Recent articles have noted Houston as the most diverse city in America (to many people’s surprise), and what makes it so special is that it was allowed to grow into that title. It’s happened over time. There’s no one race that is a majority here. That’s amazing. And it hasn’t been that way for years so it’s actually been noticed and accepted along the way.

Photo credit: Kajal Desai

We went out to do some demo and clean out at a friend’s house. As we approached the neighbourhood, my jaw dropped and the rows and rows of volunteers’ cars lined up. There were 100s of volunteers from different church, school, and neighbourhood groups helping out wherever they saw the need. Complete strangers lending a hand, offering advice, food, supplies, and hugs, and sweating in the Houston heat without complaint.   The assistance people have provided crosses all lines – racial, political, religious, socioeconomic. There have been no boundaries. Every community, including the South Asian community in Houston, has been extremely open and helpful — restaurants offering food to shelters and displaced residents, area doctors have offered e-medical consults, real estate and insurance agents have spread information on next steps to name a few.

Photo Credit: Kajal Desai

Friends with boats and big trucks were out driving into neighbourhoods rescuing people from their homes as water creeped higher, friends immediately set up donation pages to collect money to buy supplies and deliver them to shelters around town, other friends have housed up to 20 people in their homes, and still others have taken gloves, cleaning supplies and tools to start gutting homes. Seeing South Asians support each other is of course inspiring and important, but seeing people helping people in general is what’s most beautiful.
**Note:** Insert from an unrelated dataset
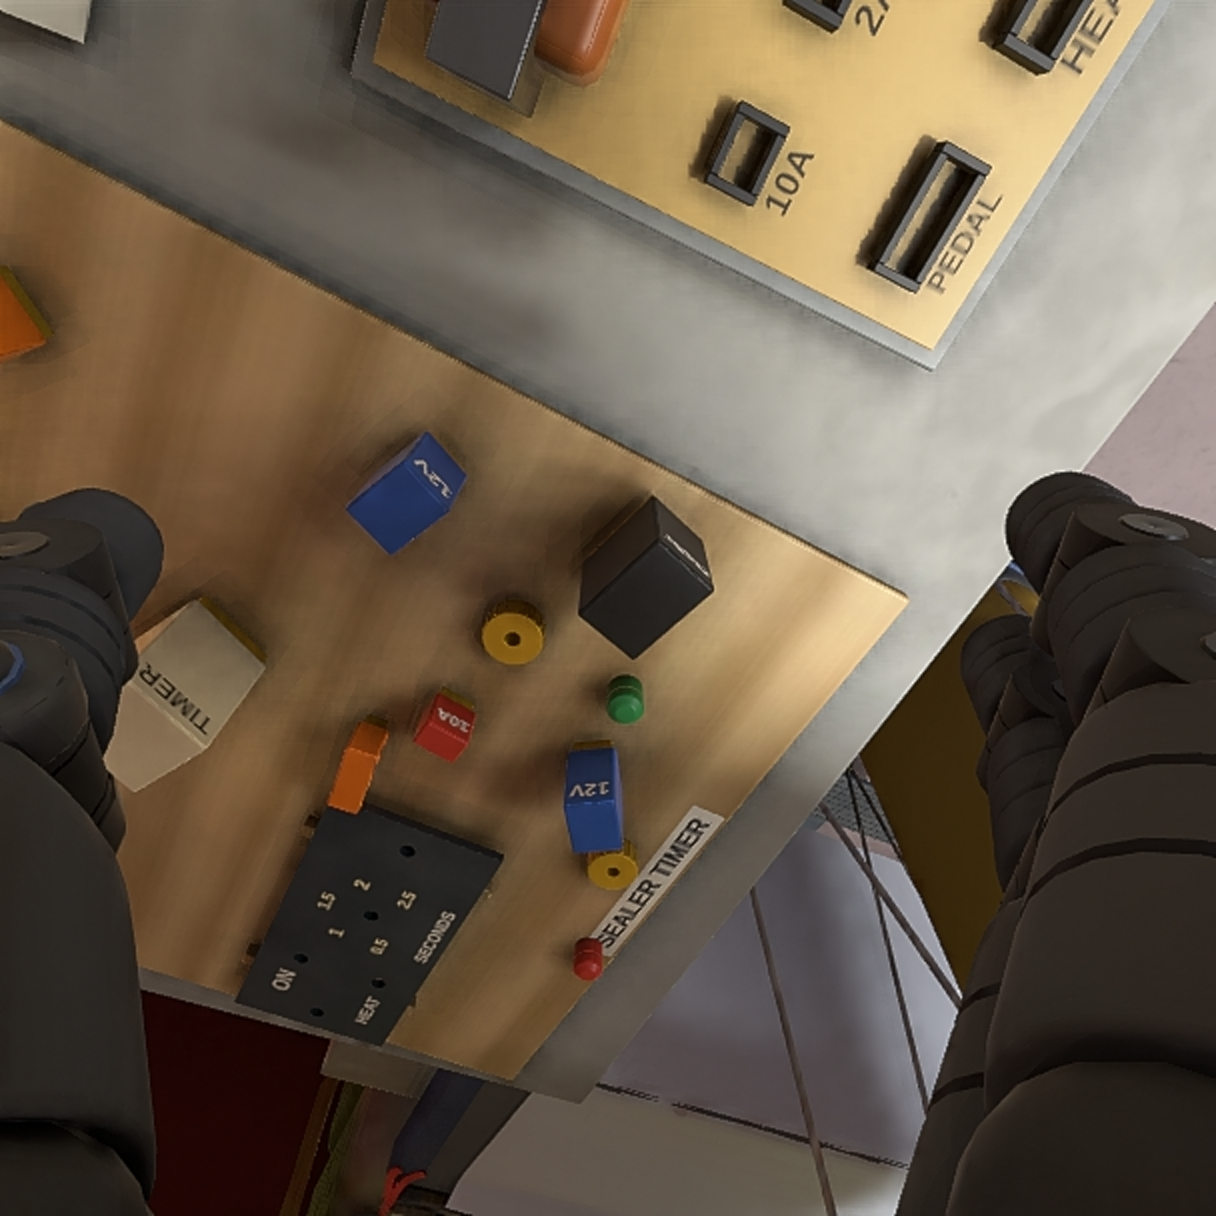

There are times that can bring out the worst in us as humans, and we have seen an unfortunate amount of that this year. But, I will say, Hurricane Harvey brought out the best in our people. One of the best things I witnessed was prayers being exchanged between a Christian volunteer group and the Hindu owner of a house. All heads were bowed, all eyes were closed and all you could feel was genuine love and support.

The prayer ended with a resounding Amen and a huge hug between homeowner and the church leader. THIS is what we should be seeing every day. Houstonians have shown their true, beautiful colours and helped each other with full hearts. The people of Houston have reminded the country what it means to be human.

 

The road to recovery here is going to be long. Again, I know I am fortunate and I can’t give you the story of grief. I can tell you that I see a lot of hope. Things can and will only get better from here and here’s how you can help:

  • At this time, cash is best instead of sending items and goods. Do your research! Here are some places to donate: www.nytimes.com/2017/08/28/us/donate-harvey-charities-scams.html?mcubz=0
  • As I said above, check in again in a few weeks – donate again or get in touch with someone you know in Houston. If you live in the area, find volunteer opportunities later as well as now. It’s already going to be tough once people are back at work and in the swing of things. We all have to continue to do what we can.

Don’t let the strength, honor, love, and camaraderie Houstonians have shown this week just pass —let this be a reminder of what we need to carry forward daily.